E’ da ieri però che ho un impulso irrefrenabile di scrivere un articolo per analizzare l’episodio a fondo. Un impulso che per la cronaca non ho avuto per le altre puntate della stagione che ho apprezzato maggiormente come Nosedrive (una metafora sociale dalle tinte andersoniane) e Playtest (un ansiogeno omaggio al corvo di Poe e a Danza Macabra di Margheriti).

Perchè?

Provo a ragionarci mentre scrivo.

Credo che in generale, oltre all’abilità nel creare universi distopici prossimi alla realtà, la caratteristica principale di tutte le puntate di Black Mirror sia il plot twist che ribalta totalmente la visione dello spettatore.

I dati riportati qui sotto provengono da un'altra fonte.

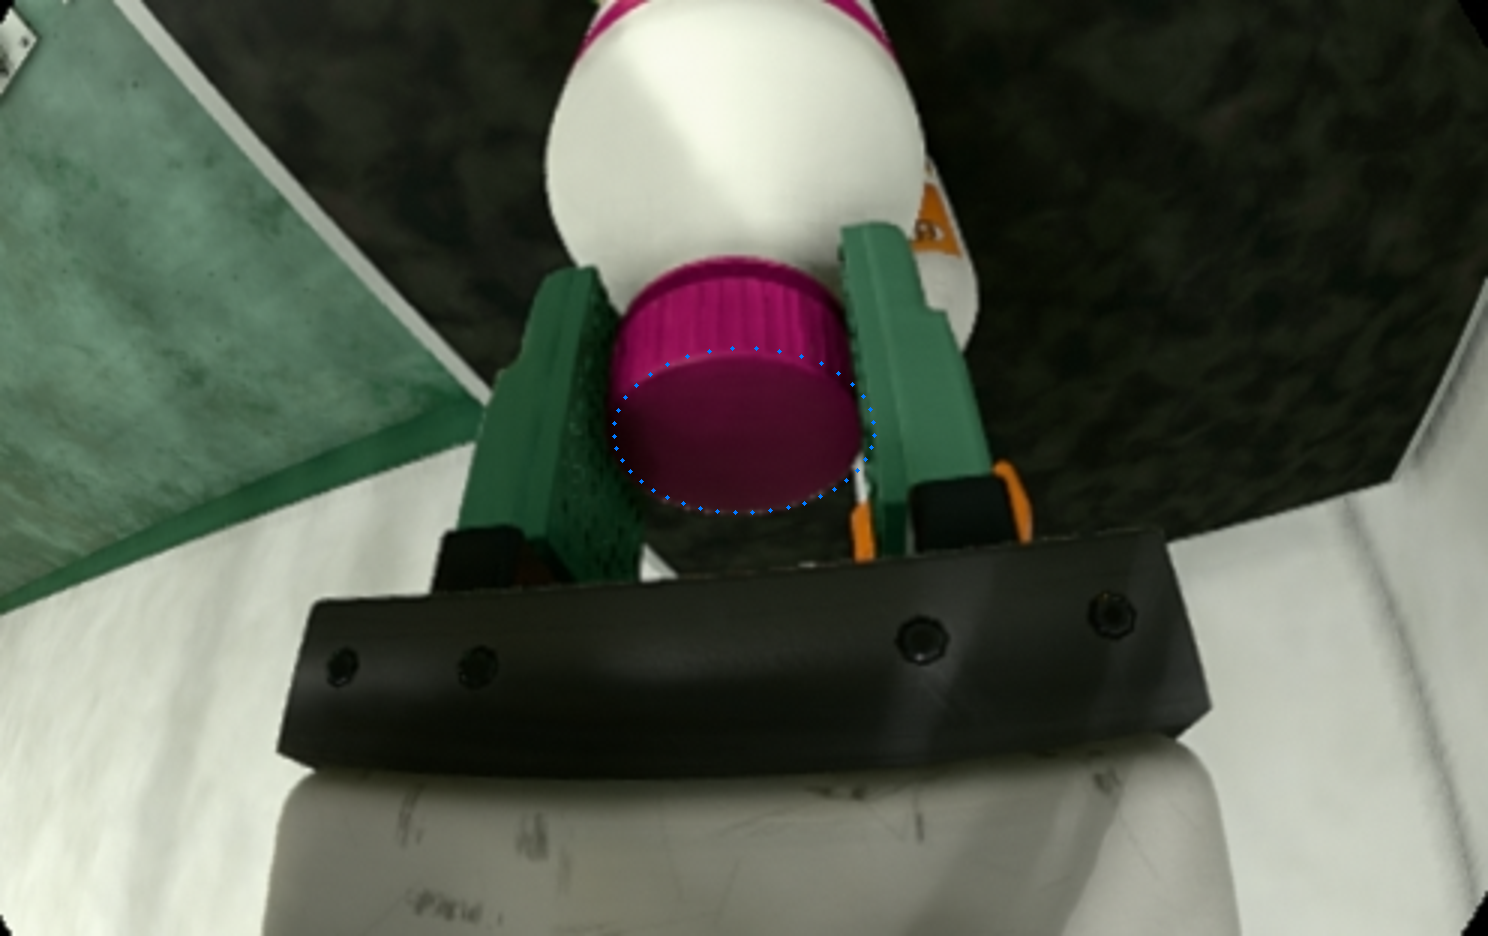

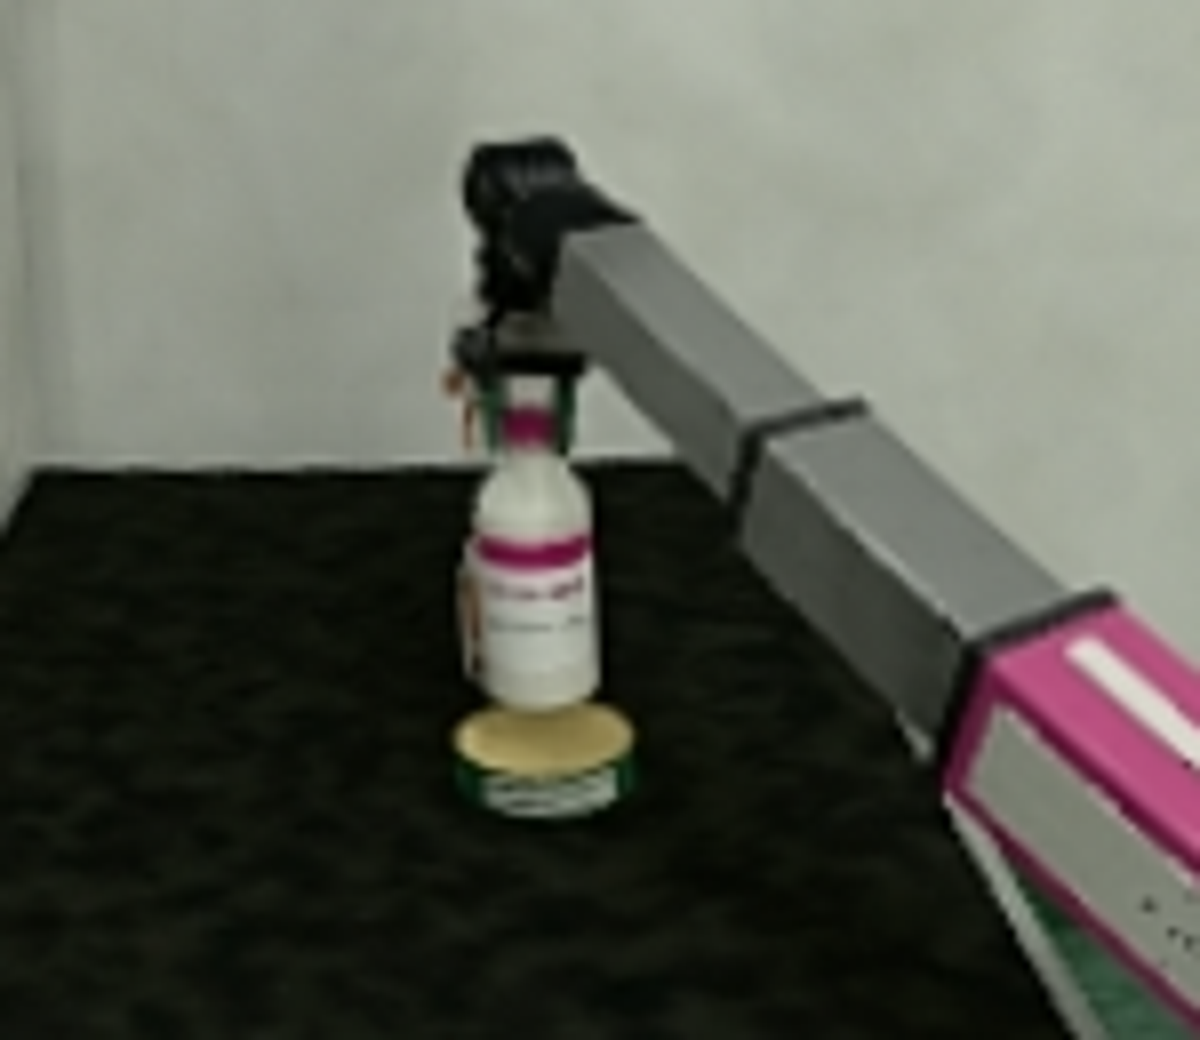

Ecco: non mi è mai capitato se non con San Junipero di capire immediatamente dopo pochi minuti la struttura della storia. E’ molto semplice in realtà. Un episodio di Black Mirror (serie che si basa su tecnologie futuristiche) ambientato negli anni ’80 mi fa pensare già dal primo frame che, nonostante i cabinati, i colori fluo e le pettinature, quelli che stiamo vedendo non sono i veri anni ’80. Aggiungici l’incidente videoludico dell’automobile e la battuta del ragazzo di Kelly “Qui sono tutti morti” e il gioco è fatto.

Poi, non essendo convinto dalla mia interpretazione, ho pensato e ripensato. Ma era veramente questa l’intenzione di Charlie Brooker? E se l’obiettivo principale della puntata non fosse il solito plot twist?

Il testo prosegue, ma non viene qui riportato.